Wait Until Dark, Nov. 30-Dec. 17 at Boca Stage
Suspense is often best experienced in the movies, where careful editing, cinematography and a tense score contribute to what we see and how we experience it. It’s perhaps a more challenging to master on a stage, where the performances and direction—with assists from key lighting and sound choices—must do all the heavy lifting. Let’s see if Boca Stage will be up to the challenge in its season opener, when the company takes on one of the great thrillers of the late 20th century. In “Wait Until Dark,” a blind housewife in Greenwich Village becomes the target of three sinister con men, some of whom pose as friends and police officers, who believe she is harboring a doll filled with expensive imported heroin. Its twists are likely to keep your glued to your seat—when you’re not spooked into jumping out of it.
Fiddler on the Roof, Jan. 11-Feb. 11 at the Wick
I’ve covered theatre in South Florida since 2006, yet I’ve never seen a production of “Fiddler on the Roof”—which says something about the actual scarcity, at least in the realm of professional regional theatre, of this seemingly ubiquitous show. The Wick will close that gap in the primo January slot of its 2023-2024 schedule. Not that it needs much introduction, but the Jerry Bock/Sheldon Harnick musical, based on Sholem Aleichem’s cherished Jewish folk tales, centers on Tevye, who toils as a milkman while raising three strong-willed daughters in a village in Imperial Russia circa 1905. Its themes, including the preservation of religious tradition amid accelerating cultural change, have transcended the musical itself, as much as its hummable classics, like “If I Were a Rich Man,” have become standards in the pop, jazz and classical songbooks.

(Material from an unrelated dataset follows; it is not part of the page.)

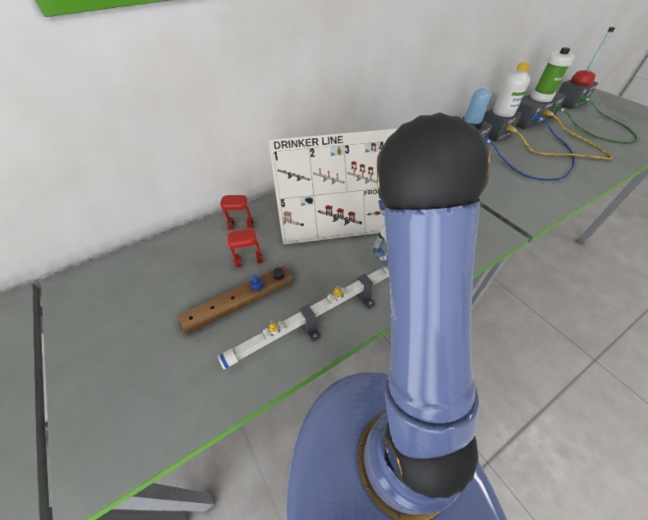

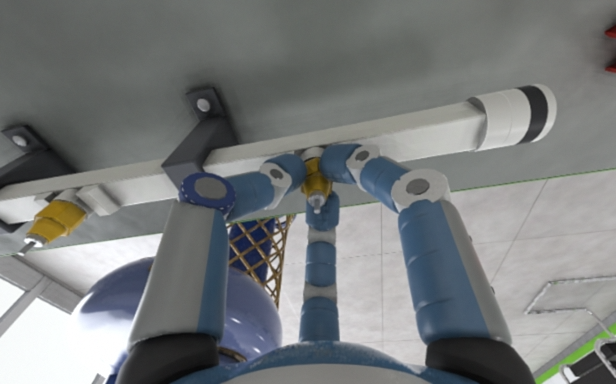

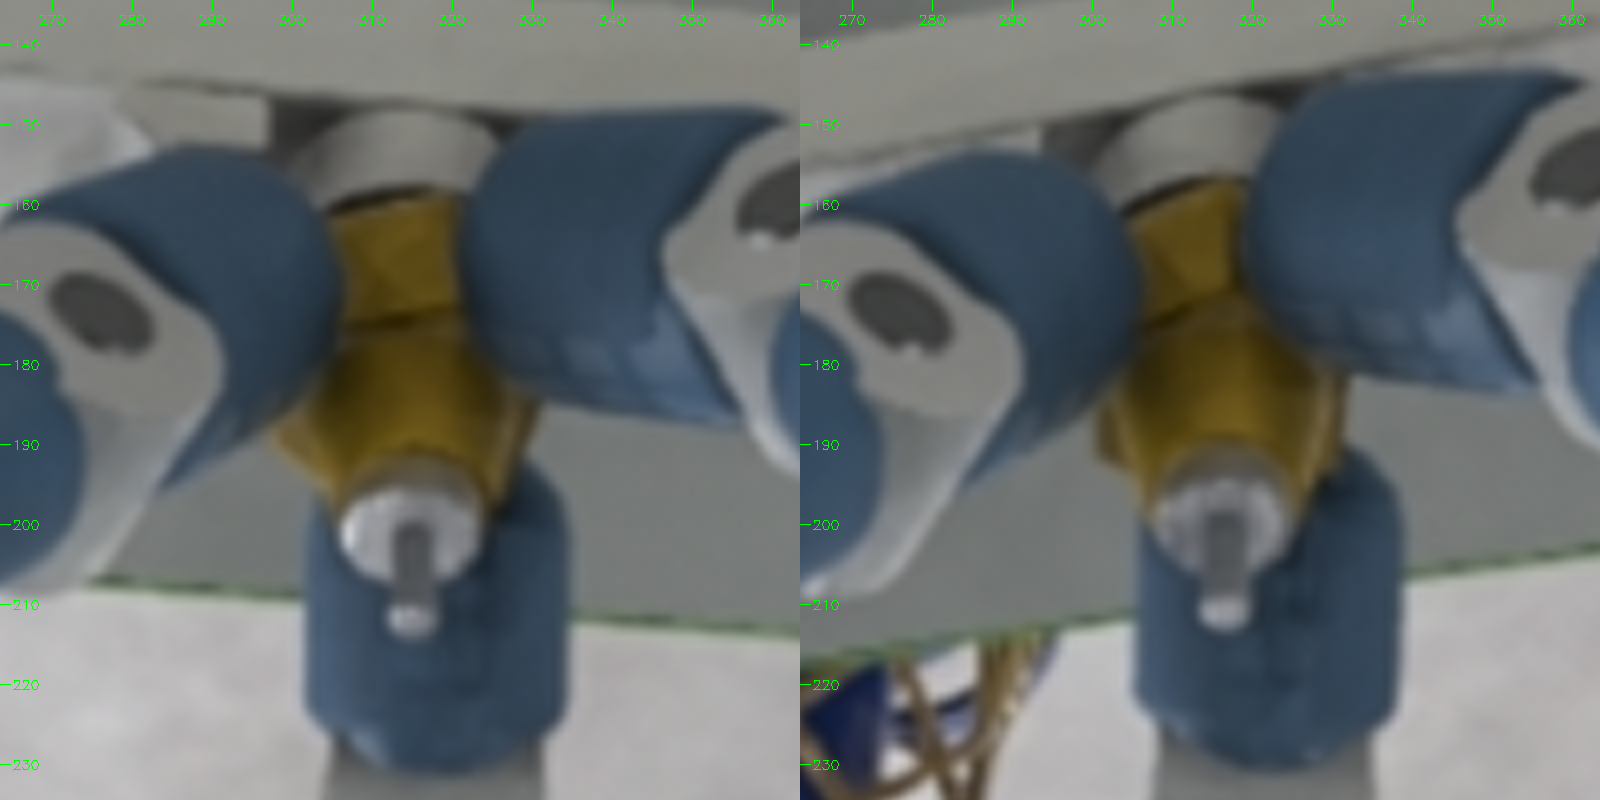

Rooted, Jan. 31-Feb. 18 at Theatre Lab
Playwright Deborah Zoe Laufer’s collaborative relationship with Theatre Lab, the resident professional theater of FAU, continues with the Florida premiere of her latest work, “Rooted,” arriving as a full production five years after Theatre Lab produced her hit “Be Here Now” in 2018. Its title cleverly encapsulating multiple meanings, “Rooted” follows two sisters, Emery and Hazel, who have spent their entire 60-plus years in the same small town in upstate New York, with Emery spending much of her time blogging about the consciousness of plants. But when her favorite subject—her beloved tree Mabel—begins to accrue a religious/mystical import, these unassuming sisters become an unexpected internet sensation. “Rooted” is the second in a planned trilogy of Laufer plays, following “Be Here Now,” that deal with metaphysical subjects in our grounded reality.
Death of a Salesman, March 29-April 14 at Palm Beach Dramaworks
Like “Fiddler on the Roof,” here’s another vital work from the history of 20th century theatre that I’ve never seen live. Never a company to shy away from herculean, canonical works—see “Long Day’s Journey Into Night,” or its gripping take this season on “August: Osage County”—Dramaworks will mount the first professional production of “Death of a Salesman” in South Florida since God knows when. Arthur Miller’s seminal two-act tragedy plumbs the fractured consciousness of its traveling salesman Willy Loman, the ultimate unreliable narrator, who is increasingly unable to separate his illusions and memories with contemporaneous events. A blistering account of the withering American Dream, “Death of a Salesman” won a Tony and Putlizer, among a bucket of accolades, upon its 1949 premiere.